Мои деньги находились в России. Проценты сначала выплачивались мне через одного из атташе русского дипломатического представительства, который действовал как мой личный секретарь в русских делах, через него проходила и вся моя корреспонденция. Позже, поскольку атташе в посольстве часто менялись, сочли более целесообразным выплачивать деньги через дворцового казначея, который контролировал мои расходы. Наше положение обязывало нас жить на широкую ногу, и все мои деньги шли на хозяйственные нужды, так что на личные расходы у меня практически ничего не оставалось. Я никогда не могла, к примеру, приехав в Париж, покупать платья в лучших домах моды. Я покупала готовую одежду в магазине «Галери Лафайет» и носила готовую обувь.
Это не казалось мне странным.
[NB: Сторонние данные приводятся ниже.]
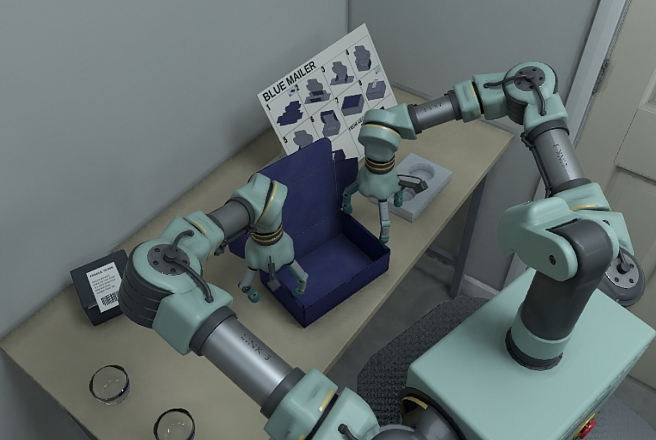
У меня были очень простые вкусы, слишком простые, как я теперь понимаю, в отношении денег я вообще была малосведущей. А потому я не испытывала каких либо переживаний на этот счет.
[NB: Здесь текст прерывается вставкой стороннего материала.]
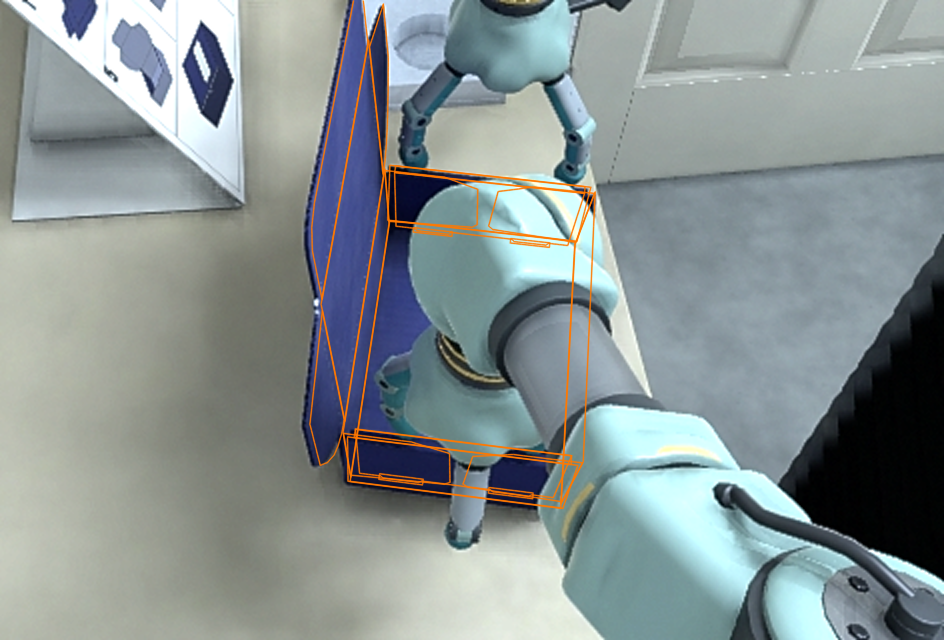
Единственное, что мне иногда хотелось, это иметь больше отличных лошадей. Мои средства позволяли держать только трех–четырех, а это меня не удовлетворяло.
Зимой мы часто бывали в обществе. Непрерывная череда развлечений, приемов и званых вечеров вызывала неодобрение короля. Он высказывал свое недовольство моему мужу, но никогда не бранил меня. Ко мне он всегда был исключительно добр. Я имела в нем настоящего друга, таковым он остается и поныне, несмотря на все то, что потом произошло.
Живой темперамент не позволял мне долго выдерживать придворный этикет, и это его забавляло; с ним я всегда чувствовала себя свободно. Мы испытывали друг к другу полное доверие. Иногда он брал меня на охоту на оленей, никто из женщин, кроме меня, в этом не участвовал. Во время поездок на поезде в его вагоне я играла в бридж с седобородыми пожилыми мужчинами и радовалась даже небольшому выигрышу. Зимой я входила в круг лиц, которые ежедневно играли с ним в теннис на замечательных закрытых кортах Стокгольма. Короче, мой свекр баловал меня, и мы были такими добрыми друзьями, что я порой позволяла себе подшучивать над ним. Иногда сведения об этом просачивались в газеты, где подавались в сильно преувеличенном виде, но он вполне терпимо относился к моим выходкам.
Например, однажды зимой, когда мы специальным поездом в несколько вагонов поехали кататься на лыжах в Далекарлиа, мне пришла мысль притвориться старушкой и поднести цветы королю, который играл в бридж в головном вагоне. Мой план восторженно поддержали другие пассажиры нашего вагона, и я взялась задело. Грима у меня не было, лишь немного пудры. Я изобразила морщины при помощи жженой пробки, а щеки натерла кусочками свеклы. Глаза я спрятала за темными очками, а голову покрыла большой шерстяной шалью. Затем я одолжила у одной из горничных подбитую мехом накидку и надела ее наизнанку. Все было готово. Проводник остановил поезд на первой станции, и я вышла, прихватив завернутые в газету три увядших тюльпана. Один из адъютантов, который был в курсе затеи, сообщил королю о желании старой женщины засвидетельствовать ему свое почтение. Меня допустили в его вагон. Когда я вошла, он встал и сделал несколько шагов навстречу. Я вручила ему цветы, пробормотав несколько слов дрожащим голосом.